Con disgusto, Ángela se mira en el espejo porque no le gusta lo que ve reflejado en el espejo; le muestra que está gorda. “Bojota” como le ha dicho su madre desde que tiene uso de razón, pero con cara linda, pensó levantando el mechón de pelo que le cubría la marca en el lado derecho de la frente. Le hiere que la madre le estruje tanto su sobrepeso. Tiene treinta años ya y no ha podido salir del yugo de su progenitora. Las demás hermanas se le adelantaron y, según ella, salieron de la casa a tiempo. Manuela, la mayor, se fue a estudiar a los Estado Unidos y por allá se quedó después de terminar sus estudios. Con esa no se puede contar para nada, se dice. Gloria prefirió que su madre la llamara puta por haberse ido con hombre sin haberse casado y que su madre no la quiera ver más. Sin embargo, Gloria era su confidente, la escuchaba sin juzgarla.
Gloria, es que se pone peor cada vez, más
hostil conmigo. Me saca el monstruo. Cada vez me acusa como si fuera
responsable de lo que ustedes hicieron. Me condena como si resintiera haberme
parido tan vieja y que papi la abandonara porque creyó que yo soy un cuerno que
ella le pegó a él. Nunca me ha querido.
No digas eso. Ella ha sido igual con las
tres.
No, pero ella nunca me ha querido. Siempre he
sido yo la que paga todas las travesuras y errores de ustedes. Manuela siempre
se salió con la suya y se fue. Ella sabía cómo manipular a mami. O ya se te
olvidó la paliza que me dio con la correa de cuero que papi dejó detrás de la
puerta. Mira la evidencia. Mírala. Me mutiló la cara para toda la vida con la
maldita correa. La maldigo cada vez que me acuerdo. Hay veces que la odio a
muerte.
No digas eso. Tú no eres capaz de hacerle
daño. Tú también eras terrible.
Yo era la mejor de las tres. Pero si atacas
al perro a diario, llegará un momento en que te tirará a morder. Y eso está
pasando. Me he hartado de ella y no veo salida. Estoy loca por largarme, pero
el dinero no me alcanza. Hasta que no termine de estudiar la maestría, no puedo.
No puedo.
Su reflejo en el espejo le resaltó las
lágrimas que bajaban por los cachetes rosados. La vida le había jugado una
treta, según ella.
Maldita sea, se dijo. Si me hubiese ido
antes. Si no hubiese estado en la calle, tal vez ella no hubiese salido a casa
de la vecina y el carro no la hubiera atropellado. ¿Pero qué carajo hacía ella
en casa de Justa a esa hora?
Se estrujó la cara para secarse las
lágrimas.
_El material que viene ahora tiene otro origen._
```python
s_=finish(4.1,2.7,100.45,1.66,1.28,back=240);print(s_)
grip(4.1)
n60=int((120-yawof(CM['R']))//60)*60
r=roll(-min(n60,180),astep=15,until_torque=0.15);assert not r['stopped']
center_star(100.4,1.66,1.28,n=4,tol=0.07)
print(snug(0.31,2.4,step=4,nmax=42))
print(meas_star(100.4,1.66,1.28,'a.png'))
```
Abrió la puerta de su cuarto y pasó a la habitación de su madre. La
cama de posiciones estaba pegada a la ventana para que la encamada pudiese ver
para afuera. La vieja sintió la presencia de su hija, pero no se movió. La cama
apestaba a orín. Ángela fue hasta el mueble de caoba al lado de la cama y abrió
una de las gavetas. Sacó un panti desechable y lo colocó sobre la cama.
Déjame dormir, carajo, la anciana le
estrujó con mirada agria.
Te voy a cambiar el pañal.
Déjame morir ya. Vete.
Ángela hizo caso omiso al comentario. Aseguró
su agarre por el muñón y la cintura y volteó de lado a la señora para revisar
que no hubiese úlceras en la espalda.
Me haces daño, bruta.
Ángela pensaba pasarle crema en la espalda,
pero, ante la actitud en la que amaneció la señora, no lo hizo .Tampoco dijo
nada. La devolvió a la posición original y haló hasta arrancarle el panti.
Morona, me lastimas la pierna.
No te duele nada. Ya esa herida está sana. Ya
es hora de que uses la prótesis y camines por el cuarto.
No puedo. Estúpida, no puedo.
No seas manipuladora. Y no me maltrates porque
soy lo único que te queda. No tienes a nadie más.
Me tienes harta.
Tú a mí también.
Angela regresó furiosa a su habitación y se
sentó en la cama otra vez. Abrió la gaveta de la mesita de noche. Sacó su agenda
y anotó como tarea para el día: cita bariátrica, cita Celestium.